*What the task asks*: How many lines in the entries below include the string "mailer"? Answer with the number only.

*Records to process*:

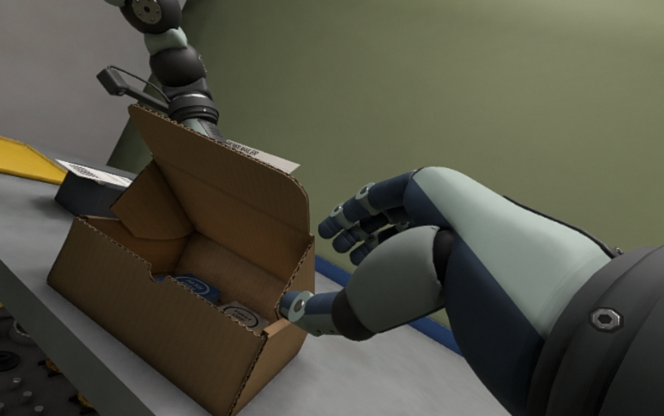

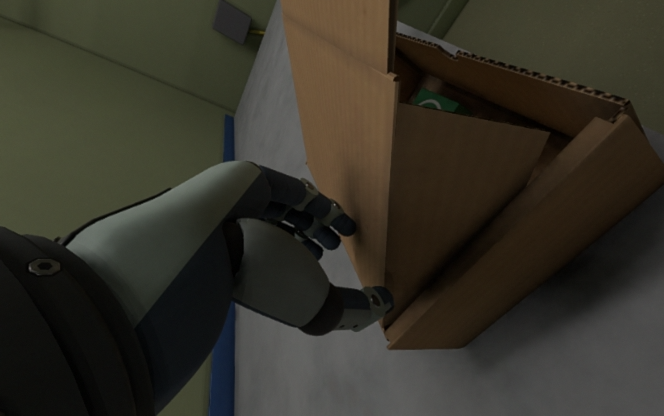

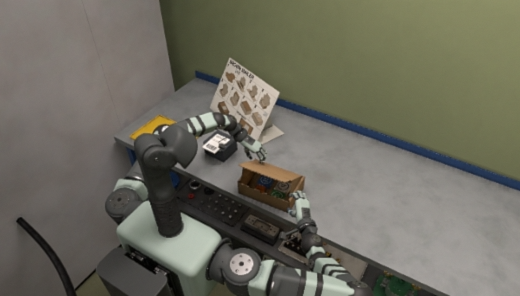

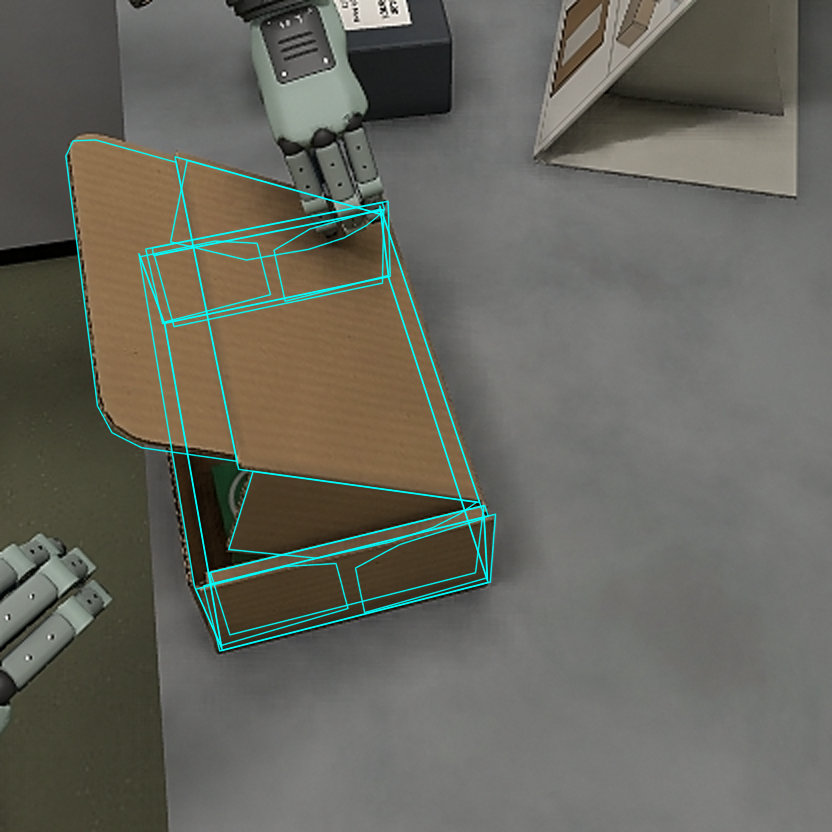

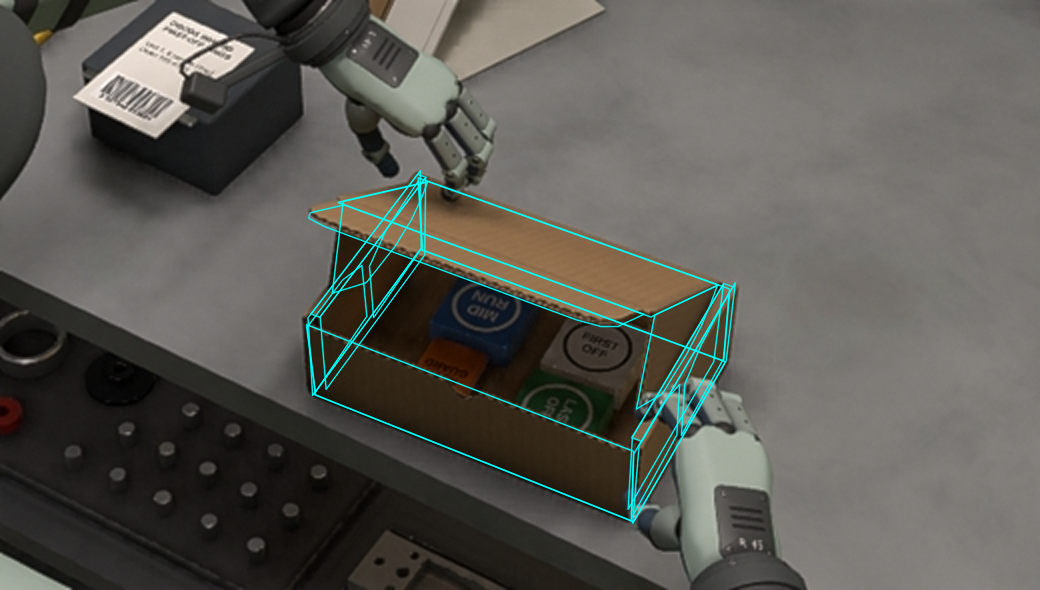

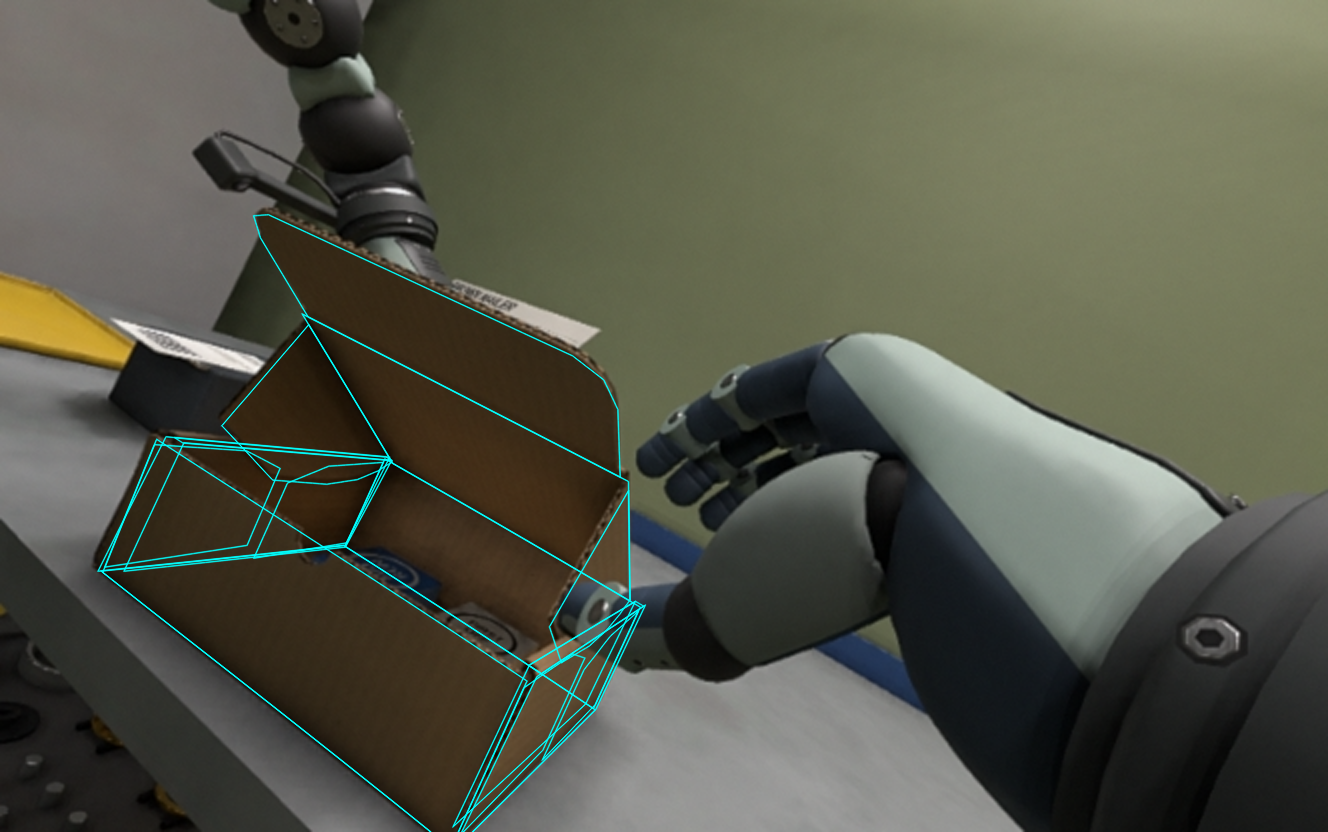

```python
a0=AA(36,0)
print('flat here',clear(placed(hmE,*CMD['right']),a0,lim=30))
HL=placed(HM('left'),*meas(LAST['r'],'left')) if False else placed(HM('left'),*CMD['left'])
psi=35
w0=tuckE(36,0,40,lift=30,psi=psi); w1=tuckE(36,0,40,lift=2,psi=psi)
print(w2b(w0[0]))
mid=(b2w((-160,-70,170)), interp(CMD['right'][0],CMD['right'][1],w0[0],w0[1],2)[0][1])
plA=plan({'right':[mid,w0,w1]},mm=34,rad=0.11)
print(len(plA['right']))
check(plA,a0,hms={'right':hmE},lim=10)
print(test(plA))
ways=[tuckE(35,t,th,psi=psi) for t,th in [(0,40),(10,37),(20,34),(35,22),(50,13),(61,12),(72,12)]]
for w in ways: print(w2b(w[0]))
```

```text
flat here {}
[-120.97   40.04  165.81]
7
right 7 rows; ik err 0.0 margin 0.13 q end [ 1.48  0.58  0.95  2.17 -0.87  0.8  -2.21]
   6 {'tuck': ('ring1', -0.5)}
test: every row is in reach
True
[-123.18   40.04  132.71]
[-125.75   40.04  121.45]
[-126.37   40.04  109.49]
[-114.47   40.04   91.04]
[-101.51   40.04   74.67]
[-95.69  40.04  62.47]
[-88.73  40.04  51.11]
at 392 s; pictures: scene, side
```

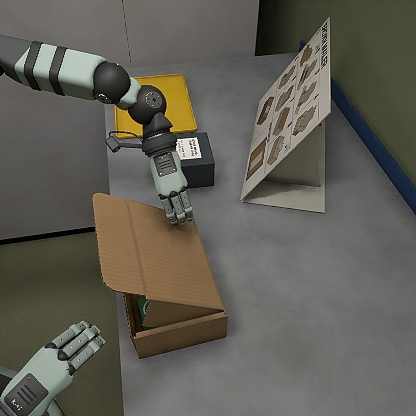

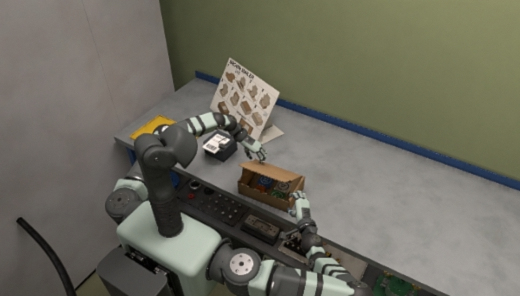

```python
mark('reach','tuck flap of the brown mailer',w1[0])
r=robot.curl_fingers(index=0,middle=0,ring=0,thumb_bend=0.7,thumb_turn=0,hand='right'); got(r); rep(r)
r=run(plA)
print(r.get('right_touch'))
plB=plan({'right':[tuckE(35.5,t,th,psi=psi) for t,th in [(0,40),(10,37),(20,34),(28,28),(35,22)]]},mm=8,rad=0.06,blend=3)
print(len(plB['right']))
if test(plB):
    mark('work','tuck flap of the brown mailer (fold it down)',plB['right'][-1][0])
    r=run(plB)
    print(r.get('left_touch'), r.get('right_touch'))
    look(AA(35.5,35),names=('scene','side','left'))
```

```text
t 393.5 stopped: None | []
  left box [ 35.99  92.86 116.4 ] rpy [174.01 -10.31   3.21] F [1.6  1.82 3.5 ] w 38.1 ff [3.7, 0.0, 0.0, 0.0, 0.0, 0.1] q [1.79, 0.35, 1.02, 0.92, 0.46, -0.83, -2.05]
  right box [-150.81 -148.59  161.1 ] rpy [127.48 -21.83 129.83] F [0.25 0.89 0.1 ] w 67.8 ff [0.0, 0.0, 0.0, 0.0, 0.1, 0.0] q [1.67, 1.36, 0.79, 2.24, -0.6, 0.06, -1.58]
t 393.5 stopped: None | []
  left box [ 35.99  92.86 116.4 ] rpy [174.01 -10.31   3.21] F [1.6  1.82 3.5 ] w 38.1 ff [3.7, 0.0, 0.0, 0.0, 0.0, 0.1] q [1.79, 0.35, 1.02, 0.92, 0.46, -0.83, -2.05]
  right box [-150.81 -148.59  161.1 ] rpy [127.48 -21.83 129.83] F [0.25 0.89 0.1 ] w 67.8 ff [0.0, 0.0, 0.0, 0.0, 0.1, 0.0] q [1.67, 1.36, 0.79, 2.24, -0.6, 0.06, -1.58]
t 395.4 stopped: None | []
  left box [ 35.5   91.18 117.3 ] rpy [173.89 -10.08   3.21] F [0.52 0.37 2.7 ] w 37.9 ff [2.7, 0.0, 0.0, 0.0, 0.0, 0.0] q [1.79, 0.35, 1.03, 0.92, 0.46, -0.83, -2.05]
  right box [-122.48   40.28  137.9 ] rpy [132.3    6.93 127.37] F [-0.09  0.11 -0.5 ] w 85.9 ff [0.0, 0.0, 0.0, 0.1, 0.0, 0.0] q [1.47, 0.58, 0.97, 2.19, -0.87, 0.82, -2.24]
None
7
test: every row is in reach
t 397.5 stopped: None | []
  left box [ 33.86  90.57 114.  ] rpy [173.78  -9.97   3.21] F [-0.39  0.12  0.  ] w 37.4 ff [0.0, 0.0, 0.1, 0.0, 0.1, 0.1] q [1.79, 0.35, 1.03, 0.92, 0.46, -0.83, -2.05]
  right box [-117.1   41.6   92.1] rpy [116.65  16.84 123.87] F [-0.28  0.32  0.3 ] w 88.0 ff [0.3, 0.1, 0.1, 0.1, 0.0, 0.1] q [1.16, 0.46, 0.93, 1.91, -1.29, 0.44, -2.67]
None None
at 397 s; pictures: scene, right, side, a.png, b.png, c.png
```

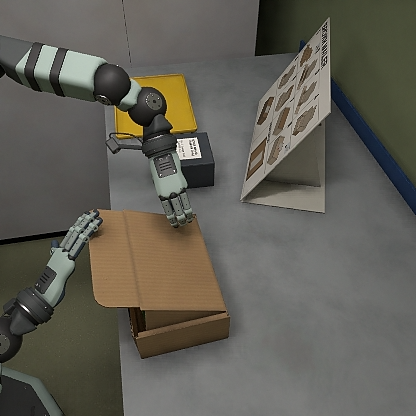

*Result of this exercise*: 2